40分ほど田舎道を走りバクタプルに到着。タクシーを降りるとここでも入場料を払わなければならないという。それがなんと Rs750 もするのだという。これはネパールの常識から考えると非常に高い入場料で、ちょっとびっくりしてしまう額だ。この後、今日を含めて 3日間ネパールで過ごすことを考えると手持ちの現金はできるだけ残しておきたい。インドに向かう O 氏も同様で、急遽バクタプルはパスすることにして、その足でカトマンズ方面にちょっと戻ってネパール最大のストゥーパ (仏塔) のあるボダナート (Boudhanath) に行くことに予定を変更。タクシーに戻りドライバーにその旨伝えると、総額 Rs400 ではボダナートに寄ってカトマンズに戻るのは無理だという。
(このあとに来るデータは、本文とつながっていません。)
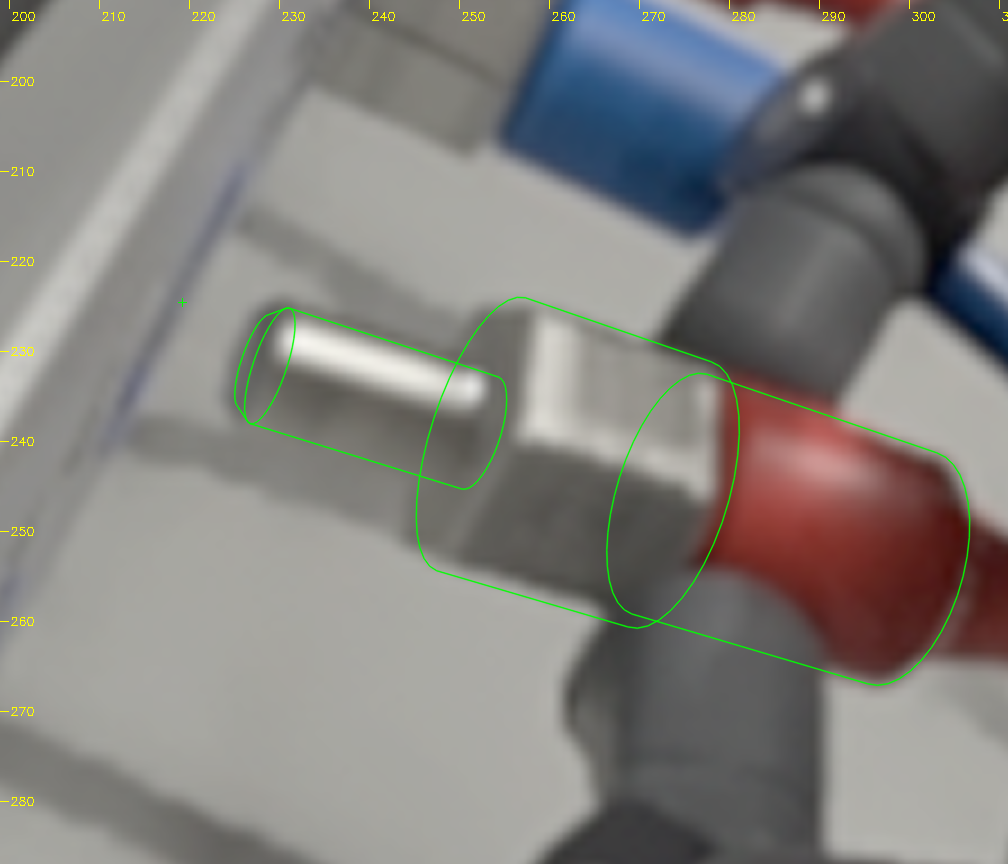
ボダナートに行くのも一回殆どカトマンズまで戻ることになるのだといって金額を上げることを要求してくるが、ネゴシエーター O 氏が何とか説得して渋々ボダナートまでで Rs400 ということで同意させる。そのドライバーは走り出してもちょっと不満そうで、ボダナートからカトマンズに戻るためのガソリン代もあるし、などとブツブツ言っていがとにかく行ってもらう。

45分ほどでボダナートに到着すると、ドライバーはこの期に及んで Rs450 だと言ってくるが、ネゴシエーター O 氏が後ろからドライバーの腕をつかんで、
「おまえ、さっき 400ルピーで行くって言っただろ!!」
とちょっと強い調子の英語で言うと、あっさり、笑顔で振り返り、
「オッケー、オッケー。400ルピーで問題な〜し。」
と言ってくる。ネゴシエーターのパワーが炸裂した形だ。

チベット仏教の主要な巡礼地らしく五体倒地礼をする僧侶の姿も ボダナートの入り口のゲートで入場料 Rs100 を支払って中に入ると、チベット仏教徒の主要な巡礼地ということもありさすがに中は盛況だ。直径 27メートルという世界屈指の大きさを持つこのストゥーパの周りを、すべての人は時計回りにぐるぐる回って歩いている。中には五体倒地礼 (五歩ほど歩く毎に身体を地面に投げ出してうつぶせの状態で祈りを捧げ、また立ち上がって同じことをひたすら繰り返すチベット仏教の礼拝方法) をしながら回っている僧侶の姿も見える。ここボダナートは今回カトマンズ周辺で見た中では最も宗教色の濃い感じのするところである。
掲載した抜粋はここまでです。